Question

Given an n by $n$ matrix with $0$'s and $1$'s only, consider the $n!$ different permutations generated by permuting the rows, what is the maximum number of different diagonals generated?

Answer 1

If I am allowed to choose the matrix, it seems that I can generate all $2^n$ different diagonals.

Edit.

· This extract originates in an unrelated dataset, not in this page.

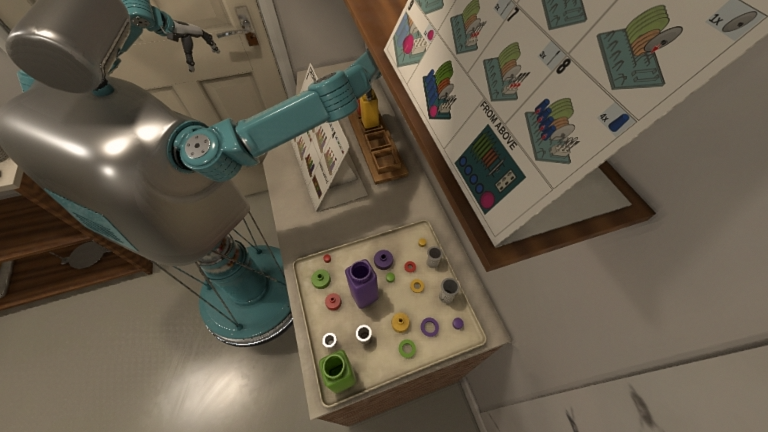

Sorry, this approach only generates $2^n -n $ diagonals.

Let $I$ be the $n \times n$ identity matrix and let $D$ be a diagonal whose non-zero entries are indexed by $S$.

Further suppose that $D$ does not have exactly one zero entry.

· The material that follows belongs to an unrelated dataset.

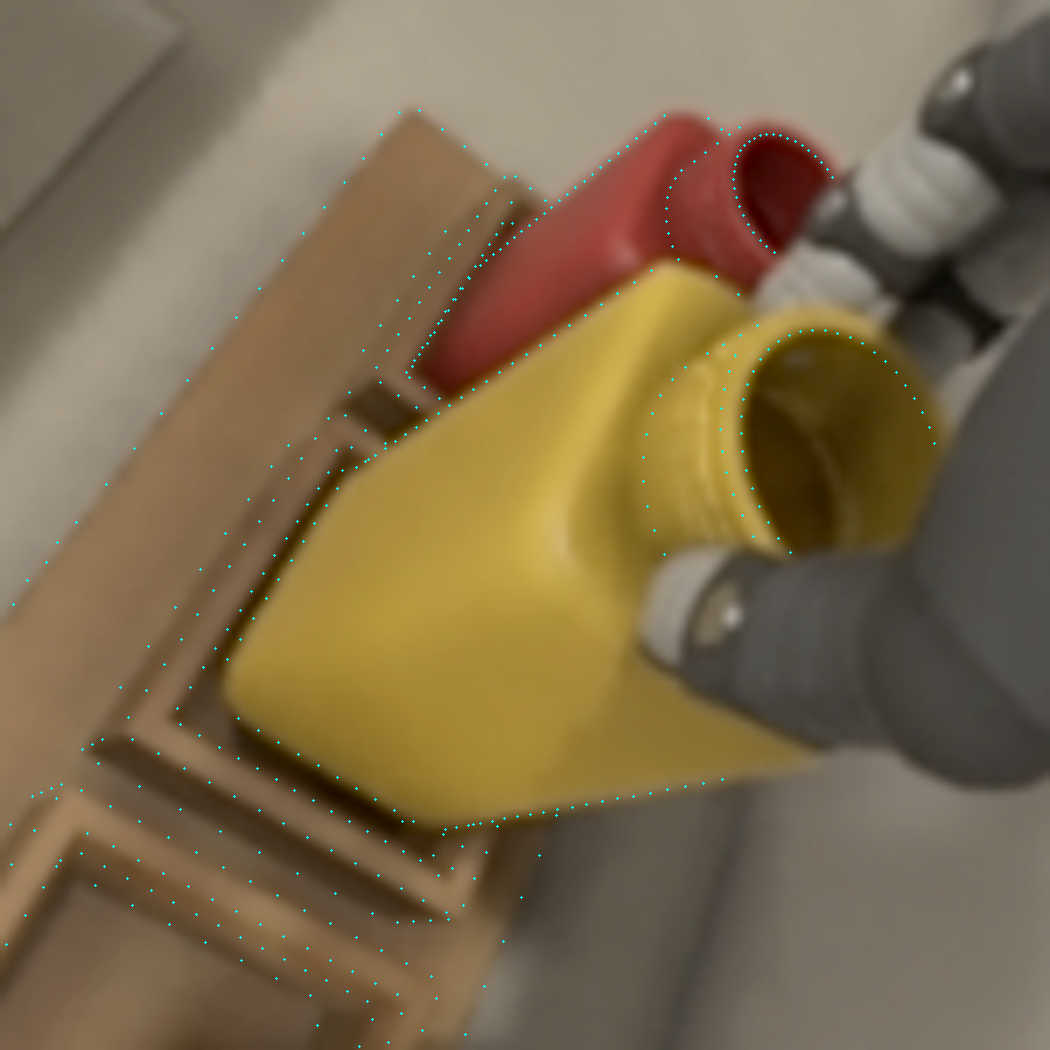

Let $\pi$ be a perumation of the rows of $I$ whose fixed points are exactly $S$. Then the diagonal of $\pi(I)$ is $D$, and there are $2^n-n$ such diagonals.

Update. Here is a proof that $2^n-n$ is in fact the best one can do.

An $n \times n$ bipartite graph is a bipartite graph with bipartition $([n]_r, [n]_c)$, where $[n]_r$ and $[n]_c$ are both copies of $[n]$. Let $G$ be an $n \times n$ bipartite graph. Define $G'$ to be equivalent to $G$, if $G'$ can be obtained from $G$ by complementing the neighbourhoods of some vertices in $[n_r]$. Note that the equivalence class of $G$, denoted $[G]$, has size $2^n$.

It is easy to check that the following lemma proves the tightness of the bound.

Lemma. For any $n \times n$ bipartite graph $G$, at most $2^n-n$ members of $[G]$ have a perfect matching.

Proof. For each $i \in [n]_c$ there is a graph $G^i \in [G]$ such that $i \in [n_c]$ has degree 0 in $G^i$. Just pick the vertices in $[n]_r$ that are adjacent to $i$ in $G$ and complement their neighbourhoods. If all $G^i$ are distinct, then the lemma clearly follows. Otherwise, $G^i=G^j$ for some $i \neq j$. Thus, both $i$ and $j$ have degree 0 in $G^i$. But now, the $n$ graphs obtained from $G^i$ by performing a single complementation each do not have a perfect matching.